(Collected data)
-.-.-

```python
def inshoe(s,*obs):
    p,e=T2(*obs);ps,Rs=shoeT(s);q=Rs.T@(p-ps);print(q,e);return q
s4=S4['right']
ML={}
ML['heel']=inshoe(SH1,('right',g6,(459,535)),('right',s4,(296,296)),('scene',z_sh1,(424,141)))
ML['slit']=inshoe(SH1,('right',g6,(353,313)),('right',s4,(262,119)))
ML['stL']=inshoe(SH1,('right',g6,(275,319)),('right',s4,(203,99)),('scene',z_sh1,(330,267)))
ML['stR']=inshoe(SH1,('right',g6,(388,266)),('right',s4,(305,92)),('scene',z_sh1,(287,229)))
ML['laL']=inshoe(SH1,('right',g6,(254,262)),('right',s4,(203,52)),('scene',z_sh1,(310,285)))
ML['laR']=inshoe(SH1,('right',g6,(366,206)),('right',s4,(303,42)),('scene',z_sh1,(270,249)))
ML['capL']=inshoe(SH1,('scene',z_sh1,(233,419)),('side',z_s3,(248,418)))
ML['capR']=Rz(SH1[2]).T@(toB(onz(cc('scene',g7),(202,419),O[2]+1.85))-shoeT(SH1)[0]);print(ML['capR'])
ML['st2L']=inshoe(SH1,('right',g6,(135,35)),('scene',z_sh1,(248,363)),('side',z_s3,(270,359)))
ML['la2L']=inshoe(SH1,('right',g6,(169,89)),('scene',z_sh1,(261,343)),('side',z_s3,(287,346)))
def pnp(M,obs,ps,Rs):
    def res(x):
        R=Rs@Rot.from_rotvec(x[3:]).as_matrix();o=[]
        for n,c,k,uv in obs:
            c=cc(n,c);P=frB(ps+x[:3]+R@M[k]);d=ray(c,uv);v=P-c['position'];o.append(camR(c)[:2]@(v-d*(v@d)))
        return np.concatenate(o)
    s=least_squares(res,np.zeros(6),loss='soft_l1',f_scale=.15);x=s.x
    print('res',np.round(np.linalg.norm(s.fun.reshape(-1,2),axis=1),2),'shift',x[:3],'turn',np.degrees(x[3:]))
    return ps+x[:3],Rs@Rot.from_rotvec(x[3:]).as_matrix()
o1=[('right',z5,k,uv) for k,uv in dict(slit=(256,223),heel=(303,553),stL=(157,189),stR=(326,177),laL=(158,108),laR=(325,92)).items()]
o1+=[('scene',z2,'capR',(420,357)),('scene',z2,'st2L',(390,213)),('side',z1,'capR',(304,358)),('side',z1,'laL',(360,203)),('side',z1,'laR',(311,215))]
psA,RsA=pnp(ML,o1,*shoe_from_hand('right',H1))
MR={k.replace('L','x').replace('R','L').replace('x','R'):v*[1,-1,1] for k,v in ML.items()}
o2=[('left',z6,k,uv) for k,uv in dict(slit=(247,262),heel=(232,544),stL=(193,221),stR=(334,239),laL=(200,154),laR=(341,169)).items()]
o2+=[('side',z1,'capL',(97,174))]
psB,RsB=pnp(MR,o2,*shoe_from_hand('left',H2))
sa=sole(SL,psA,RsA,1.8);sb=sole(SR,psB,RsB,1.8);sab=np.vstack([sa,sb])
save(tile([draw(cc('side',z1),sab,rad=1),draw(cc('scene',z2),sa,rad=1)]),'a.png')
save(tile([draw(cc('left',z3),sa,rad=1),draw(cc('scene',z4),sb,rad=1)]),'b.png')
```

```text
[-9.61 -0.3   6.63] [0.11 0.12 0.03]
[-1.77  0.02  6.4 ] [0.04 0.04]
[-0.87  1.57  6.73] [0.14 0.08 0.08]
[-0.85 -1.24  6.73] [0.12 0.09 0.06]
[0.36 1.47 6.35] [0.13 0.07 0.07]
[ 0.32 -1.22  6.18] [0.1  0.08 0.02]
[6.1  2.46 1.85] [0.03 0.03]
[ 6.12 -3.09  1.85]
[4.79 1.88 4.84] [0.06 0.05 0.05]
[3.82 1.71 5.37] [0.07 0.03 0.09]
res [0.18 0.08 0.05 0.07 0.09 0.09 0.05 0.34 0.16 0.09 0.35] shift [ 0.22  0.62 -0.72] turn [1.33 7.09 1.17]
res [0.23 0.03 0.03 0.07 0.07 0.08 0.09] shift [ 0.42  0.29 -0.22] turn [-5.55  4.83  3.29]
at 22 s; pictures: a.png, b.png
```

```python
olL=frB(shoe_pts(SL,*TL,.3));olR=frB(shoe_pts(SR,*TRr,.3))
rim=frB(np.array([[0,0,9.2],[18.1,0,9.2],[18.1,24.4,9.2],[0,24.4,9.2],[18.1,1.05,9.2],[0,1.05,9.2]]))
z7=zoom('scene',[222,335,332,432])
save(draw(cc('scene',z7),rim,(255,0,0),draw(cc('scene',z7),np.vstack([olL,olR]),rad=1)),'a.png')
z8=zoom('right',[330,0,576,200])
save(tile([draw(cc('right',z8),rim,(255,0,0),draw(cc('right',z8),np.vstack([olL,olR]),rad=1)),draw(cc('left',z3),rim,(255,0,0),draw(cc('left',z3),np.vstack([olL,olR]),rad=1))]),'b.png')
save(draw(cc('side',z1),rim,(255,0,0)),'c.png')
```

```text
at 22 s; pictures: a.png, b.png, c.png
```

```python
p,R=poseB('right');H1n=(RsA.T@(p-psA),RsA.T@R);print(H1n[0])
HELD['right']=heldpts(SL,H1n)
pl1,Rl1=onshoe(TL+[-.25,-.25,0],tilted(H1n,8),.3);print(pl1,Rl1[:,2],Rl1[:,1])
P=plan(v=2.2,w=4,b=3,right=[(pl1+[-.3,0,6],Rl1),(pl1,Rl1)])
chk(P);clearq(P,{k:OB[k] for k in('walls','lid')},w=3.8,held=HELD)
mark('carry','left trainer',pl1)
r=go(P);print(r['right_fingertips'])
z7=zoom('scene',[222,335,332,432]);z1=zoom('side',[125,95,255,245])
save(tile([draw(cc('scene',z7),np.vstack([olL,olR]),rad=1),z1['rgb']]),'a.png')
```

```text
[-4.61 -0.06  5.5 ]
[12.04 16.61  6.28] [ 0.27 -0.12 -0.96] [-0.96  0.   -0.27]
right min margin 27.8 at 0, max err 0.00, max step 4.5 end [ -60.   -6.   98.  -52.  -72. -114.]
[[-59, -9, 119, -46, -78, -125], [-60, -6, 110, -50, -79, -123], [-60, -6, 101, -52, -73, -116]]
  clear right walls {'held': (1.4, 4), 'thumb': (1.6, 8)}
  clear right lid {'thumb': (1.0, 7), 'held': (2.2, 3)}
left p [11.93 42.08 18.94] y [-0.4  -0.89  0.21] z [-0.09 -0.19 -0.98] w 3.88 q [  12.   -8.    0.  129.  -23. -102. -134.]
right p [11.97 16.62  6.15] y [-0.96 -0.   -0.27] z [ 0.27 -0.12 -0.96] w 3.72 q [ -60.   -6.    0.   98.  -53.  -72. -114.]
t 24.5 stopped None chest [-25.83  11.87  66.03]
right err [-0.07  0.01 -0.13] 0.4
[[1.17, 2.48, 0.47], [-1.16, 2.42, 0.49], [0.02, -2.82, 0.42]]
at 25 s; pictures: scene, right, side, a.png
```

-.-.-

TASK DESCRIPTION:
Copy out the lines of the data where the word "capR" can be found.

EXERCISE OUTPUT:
ML['capR']=Rz(SH1[2]).T@(toB(onz(cc('scene',g7),(202,419),O[2]+1.85))-shoeT(SH1)[0]);print(ML['capR'])
o1+=[('scene',z2,'capR',(420,357)),('scene',z2,'st2L',(390,213)),('side',z1,'capR',(304,358)),('side',z1,'laL',(360,203)),('side',z1,'laR',(311,215))]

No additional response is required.